Conseil économique et social: Une recette pour lutter contre le secteur informel

Ce sont les formes «hors informel de subsistance» qui constituent la véritable menace pour le Maroc, à l’image de la contrebande, des activités souterraines des entreprises «formelles», ainsi que l’informel «concurrentiel».

On connaît l’ampleur du secteur informel au Maroc. Elle est grande et s’aggrave de jour en jour. Si aucune définition exacte n’a été donnée à ce secteur, beaucoup le définissent comme un pan économique qui n’entre pas les calculs comptables de l’État.

Autrement dit, il échappe au fisc. Pour en connaître les contours, le Conseil économique, social et environnemental, que préside Ahmed Réda Chami, a appelé, mardi 14 décembre 2021 à Rabat, à la mise en place d’une stratégie intégrée de résorption de l’informel au Maroc. Cette stratégie devrait ramener progressivement le poids de l’emploi informel dans l’emploi total à environ 20%, une moyenne proche du groupe de pays développés.

La cible de 20% concernerait surtout les activités de subsistance et les unités de production informelles à capacités limitées. Un objectif de tolérance zéro est, en revanche, adossé aux activités illicites, souterraines et celles relevant de l’informel concurrentiel. Ce sont les formes «hors informel de subsistance» qui constituent la véritable menace pour le Maroc, à l’image de la contrebande, des activités souterraines des entreprises «formelles» (sous-déclaration du chiffre d’affaires ou des employés, etc.), ainsi que l’informel «concurrentiel» au niveau duquel les opérateurs se soustraient délibérément de leurs obligations, bien qu’ils disposent des ressources et des structures nécessaires pour s’en acquitter.

Manque à gagner fiscal
Les pouvoirs publics ont lancé plusieurs programmes favorisant l’intégration du secteur informel. Les impacts des actions entreprises demeurent, toutefois, limités et ce, pour plusieurs raisons. Celles-ci ont trait notamment au niveau de qualification insuffisant, lequel exclut de nombreux actifs de l’économie formelle, au système de protection sociale encore, à ce jour, faiblement inclusif, aux problèmes de représentation des opérateurs informels, aux entraves réglementaires à la formalisation et au difficile accès au financement et au marché.

L’informalité permet, certes, à de larges franges de la population de subsister et d’échapper au chômage, mais favorise en même temps la précarité sur le marché de l’emploi, exerce une concurrence déloyale sur les entreprises formelles et pénalise l’économie nationale, avec un manque à gagner très significatif en matière de recettes fiscales.

Parallèlement, il a mis en avant quelques mesures phares, dont la suppression des barrières réglementaires et administratives en procédant à la refonte des textes obsolètes ou inapplicables qui entravent la formalisation et en améliorant l’attractivité du statut de l’auto-entrepreneur.

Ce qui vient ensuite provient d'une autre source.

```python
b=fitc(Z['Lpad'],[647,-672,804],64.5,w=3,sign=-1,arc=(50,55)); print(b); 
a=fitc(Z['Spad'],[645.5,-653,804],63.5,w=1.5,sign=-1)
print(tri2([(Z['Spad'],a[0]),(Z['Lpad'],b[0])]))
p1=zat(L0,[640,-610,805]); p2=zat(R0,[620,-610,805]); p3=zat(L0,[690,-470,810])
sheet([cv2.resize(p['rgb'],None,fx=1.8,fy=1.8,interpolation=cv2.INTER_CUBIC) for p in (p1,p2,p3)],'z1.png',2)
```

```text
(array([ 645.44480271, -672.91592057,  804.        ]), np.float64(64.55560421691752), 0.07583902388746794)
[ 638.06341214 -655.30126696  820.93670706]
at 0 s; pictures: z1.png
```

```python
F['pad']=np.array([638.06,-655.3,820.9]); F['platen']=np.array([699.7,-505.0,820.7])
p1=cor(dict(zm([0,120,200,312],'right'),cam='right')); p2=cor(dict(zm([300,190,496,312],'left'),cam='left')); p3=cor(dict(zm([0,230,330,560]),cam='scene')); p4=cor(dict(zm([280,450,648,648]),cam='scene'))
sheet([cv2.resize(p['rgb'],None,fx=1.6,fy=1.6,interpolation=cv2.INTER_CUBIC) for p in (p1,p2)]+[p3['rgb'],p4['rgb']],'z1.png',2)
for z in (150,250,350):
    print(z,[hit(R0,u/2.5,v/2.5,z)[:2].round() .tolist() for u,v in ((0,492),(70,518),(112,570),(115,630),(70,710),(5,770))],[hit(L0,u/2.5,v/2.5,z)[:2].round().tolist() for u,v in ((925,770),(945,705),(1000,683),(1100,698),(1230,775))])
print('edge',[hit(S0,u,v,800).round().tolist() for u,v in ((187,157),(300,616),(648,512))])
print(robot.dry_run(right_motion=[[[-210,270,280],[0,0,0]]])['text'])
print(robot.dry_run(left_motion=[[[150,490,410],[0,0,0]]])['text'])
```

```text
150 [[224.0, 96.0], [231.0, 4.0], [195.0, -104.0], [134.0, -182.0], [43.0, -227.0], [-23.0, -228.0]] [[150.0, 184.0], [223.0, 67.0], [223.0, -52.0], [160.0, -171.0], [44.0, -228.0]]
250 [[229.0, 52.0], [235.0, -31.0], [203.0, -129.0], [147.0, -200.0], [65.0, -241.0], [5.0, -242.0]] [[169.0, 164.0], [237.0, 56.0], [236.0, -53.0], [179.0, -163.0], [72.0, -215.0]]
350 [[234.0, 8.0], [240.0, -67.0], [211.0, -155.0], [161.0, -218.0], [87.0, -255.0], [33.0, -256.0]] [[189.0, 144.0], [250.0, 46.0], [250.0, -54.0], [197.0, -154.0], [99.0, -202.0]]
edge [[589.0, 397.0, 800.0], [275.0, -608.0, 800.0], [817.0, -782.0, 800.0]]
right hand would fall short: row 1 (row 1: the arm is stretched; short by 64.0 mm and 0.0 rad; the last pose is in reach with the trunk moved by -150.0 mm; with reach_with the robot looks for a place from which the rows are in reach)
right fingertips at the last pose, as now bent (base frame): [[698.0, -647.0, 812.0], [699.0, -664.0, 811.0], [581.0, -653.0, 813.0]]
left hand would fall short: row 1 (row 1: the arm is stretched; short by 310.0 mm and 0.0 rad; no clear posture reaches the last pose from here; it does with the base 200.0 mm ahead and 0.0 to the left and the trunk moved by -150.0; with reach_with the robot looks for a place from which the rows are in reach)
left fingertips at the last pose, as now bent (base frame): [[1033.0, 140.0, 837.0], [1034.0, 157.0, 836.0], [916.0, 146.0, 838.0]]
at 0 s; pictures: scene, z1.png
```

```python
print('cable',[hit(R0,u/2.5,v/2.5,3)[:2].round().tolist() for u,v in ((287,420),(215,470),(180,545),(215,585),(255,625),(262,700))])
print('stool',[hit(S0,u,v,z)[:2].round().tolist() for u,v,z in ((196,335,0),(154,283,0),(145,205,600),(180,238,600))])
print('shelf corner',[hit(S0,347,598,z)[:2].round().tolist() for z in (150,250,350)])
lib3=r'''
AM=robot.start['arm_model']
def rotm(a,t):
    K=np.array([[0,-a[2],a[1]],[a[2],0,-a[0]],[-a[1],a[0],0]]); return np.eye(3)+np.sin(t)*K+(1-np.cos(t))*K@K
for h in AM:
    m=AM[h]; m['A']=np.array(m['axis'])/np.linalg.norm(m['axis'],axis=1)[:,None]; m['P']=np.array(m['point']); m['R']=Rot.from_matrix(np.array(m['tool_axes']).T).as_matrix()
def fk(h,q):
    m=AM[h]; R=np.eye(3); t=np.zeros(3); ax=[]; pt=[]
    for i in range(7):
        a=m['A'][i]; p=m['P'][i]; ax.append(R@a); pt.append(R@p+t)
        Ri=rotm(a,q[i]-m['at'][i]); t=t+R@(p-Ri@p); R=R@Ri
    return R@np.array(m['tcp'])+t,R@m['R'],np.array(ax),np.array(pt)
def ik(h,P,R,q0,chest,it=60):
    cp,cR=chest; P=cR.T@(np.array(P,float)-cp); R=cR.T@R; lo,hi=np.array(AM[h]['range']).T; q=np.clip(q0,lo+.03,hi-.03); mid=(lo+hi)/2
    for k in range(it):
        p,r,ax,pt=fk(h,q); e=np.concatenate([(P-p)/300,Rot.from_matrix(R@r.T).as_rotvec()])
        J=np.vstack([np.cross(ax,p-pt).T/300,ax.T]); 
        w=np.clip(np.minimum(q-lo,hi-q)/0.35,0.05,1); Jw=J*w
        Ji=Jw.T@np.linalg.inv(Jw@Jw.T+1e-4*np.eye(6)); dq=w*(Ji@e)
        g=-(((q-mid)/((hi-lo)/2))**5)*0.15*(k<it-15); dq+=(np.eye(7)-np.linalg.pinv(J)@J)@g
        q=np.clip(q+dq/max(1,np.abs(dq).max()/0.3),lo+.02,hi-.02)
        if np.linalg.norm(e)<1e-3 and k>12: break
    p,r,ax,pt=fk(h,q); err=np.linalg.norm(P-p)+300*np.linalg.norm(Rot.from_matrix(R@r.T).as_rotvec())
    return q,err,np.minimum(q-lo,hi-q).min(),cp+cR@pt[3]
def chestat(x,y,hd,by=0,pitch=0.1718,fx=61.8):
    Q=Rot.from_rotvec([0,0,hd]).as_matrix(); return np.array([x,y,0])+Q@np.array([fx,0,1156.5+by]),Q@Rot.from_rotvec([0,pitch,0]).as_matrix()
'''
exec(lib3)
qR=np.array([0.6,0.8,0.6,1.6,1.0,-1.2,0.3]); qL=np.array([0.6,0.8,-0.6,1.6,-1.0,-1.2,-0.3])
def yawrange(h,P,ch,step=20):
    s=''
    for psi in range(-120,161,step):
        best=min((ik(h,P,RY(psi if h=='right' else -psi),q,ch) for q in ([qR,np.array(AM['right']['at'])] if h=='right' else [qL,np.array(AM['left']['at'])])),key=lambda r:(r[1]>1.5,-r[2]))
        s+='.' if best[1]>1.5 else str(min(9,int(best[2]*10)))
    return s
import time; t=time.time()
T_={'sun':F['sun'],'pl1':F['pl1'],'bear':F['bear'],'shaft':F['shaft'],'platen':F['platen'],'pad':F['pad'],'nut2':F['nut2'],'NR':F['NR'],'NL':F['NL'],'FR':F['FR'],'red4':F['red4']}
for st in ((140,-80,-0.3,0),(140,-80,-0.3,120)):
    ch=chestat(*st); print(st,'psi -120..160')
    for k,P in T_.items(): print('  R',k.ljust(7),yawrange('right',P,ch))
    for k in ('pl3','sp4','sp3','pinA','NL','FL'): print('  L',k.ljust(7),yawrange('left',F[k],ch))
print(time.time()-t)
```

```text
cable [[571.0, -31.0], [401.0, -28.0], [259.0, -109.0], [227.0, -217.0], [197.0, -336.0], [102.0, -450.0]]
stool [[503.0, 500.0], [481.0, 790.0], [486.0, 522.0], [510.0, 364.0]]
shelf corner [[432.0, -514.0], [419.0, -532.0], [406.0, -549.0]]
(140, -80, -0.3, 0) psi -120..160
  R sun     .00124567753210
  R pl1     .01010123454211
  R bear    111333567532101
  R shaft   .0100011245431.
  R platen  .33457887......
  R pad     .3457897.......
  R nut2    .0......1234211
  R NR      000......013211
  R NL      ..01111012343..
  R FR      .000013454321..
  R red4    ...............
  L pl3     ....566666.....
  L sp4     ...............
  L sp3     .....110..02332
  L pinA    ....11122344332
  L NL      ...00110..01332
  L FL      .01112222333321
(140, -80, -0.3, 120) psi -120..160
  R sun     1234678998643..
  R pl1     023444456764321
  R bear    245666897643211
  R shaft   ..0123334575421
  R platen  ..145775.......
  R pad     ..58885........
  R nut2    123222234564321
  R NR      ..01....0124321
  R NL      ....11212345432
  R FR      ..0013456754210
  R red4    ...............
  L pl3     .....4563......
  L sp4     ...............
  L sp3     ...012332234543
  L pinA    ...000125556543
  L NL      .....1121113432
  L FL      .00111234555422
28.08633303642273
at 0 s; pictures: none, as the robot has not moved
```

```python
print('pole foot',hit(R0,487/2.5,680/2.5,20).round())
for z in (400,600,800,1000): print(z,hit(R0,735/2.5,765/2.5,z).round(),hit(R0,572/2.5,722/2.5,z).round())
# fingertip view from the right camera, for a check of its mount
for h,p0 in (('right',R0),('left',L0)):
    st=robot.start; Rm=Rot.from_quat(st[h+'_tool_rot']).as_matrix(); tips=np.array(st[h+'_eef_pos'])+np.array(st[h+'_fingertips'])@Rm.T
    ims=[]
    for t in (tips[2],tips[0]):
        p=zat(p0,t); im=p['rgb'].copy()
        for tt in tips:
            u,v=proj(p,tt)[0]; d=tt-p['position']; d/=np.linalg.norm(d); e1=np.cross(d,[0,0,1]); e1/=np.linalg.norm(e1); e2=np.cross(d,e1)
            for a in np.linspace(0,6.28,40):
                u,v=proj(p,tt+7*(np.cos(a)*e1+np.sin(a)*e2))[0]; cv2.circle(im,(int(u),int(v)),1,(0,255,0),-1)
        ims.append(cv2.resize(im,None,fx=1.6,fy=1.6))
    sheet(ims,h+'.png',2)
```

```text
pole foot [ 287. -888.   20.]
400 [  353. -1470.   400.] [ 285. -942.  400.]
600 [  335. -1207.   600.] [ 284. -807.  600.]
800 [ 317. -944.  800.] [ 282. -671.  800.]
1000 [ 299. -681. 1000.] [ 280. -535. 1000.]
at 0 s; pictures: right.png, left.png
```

Il est proposé pour ce type d’entreprenariat d’élever le seuil de chiffre d’affaires annuel maximal et d’autoriser le recrutement d’un maximum de 2 ou 3 salariés. Le Conseil propose aussi de réviser le mécanisme de la Contribution Professionnelle Unique (CPU) et des droits complémentaires d’accès à la protection sociale de façon à indexer directement la cotisation à la capacité de paiement de chacun (plus de progressivité) et de renforcer l’offre d’accompagnement en conseil et assistance en offrant des prestations adaptées pour l’orientation des différents entrepreneurs informels souhaitant initier leur intégration et en garantissant un accompagnement de bout en bout pour les entrepreneurs souhaitant migrer vers le statut de SARL (Société à responsabilité limitée.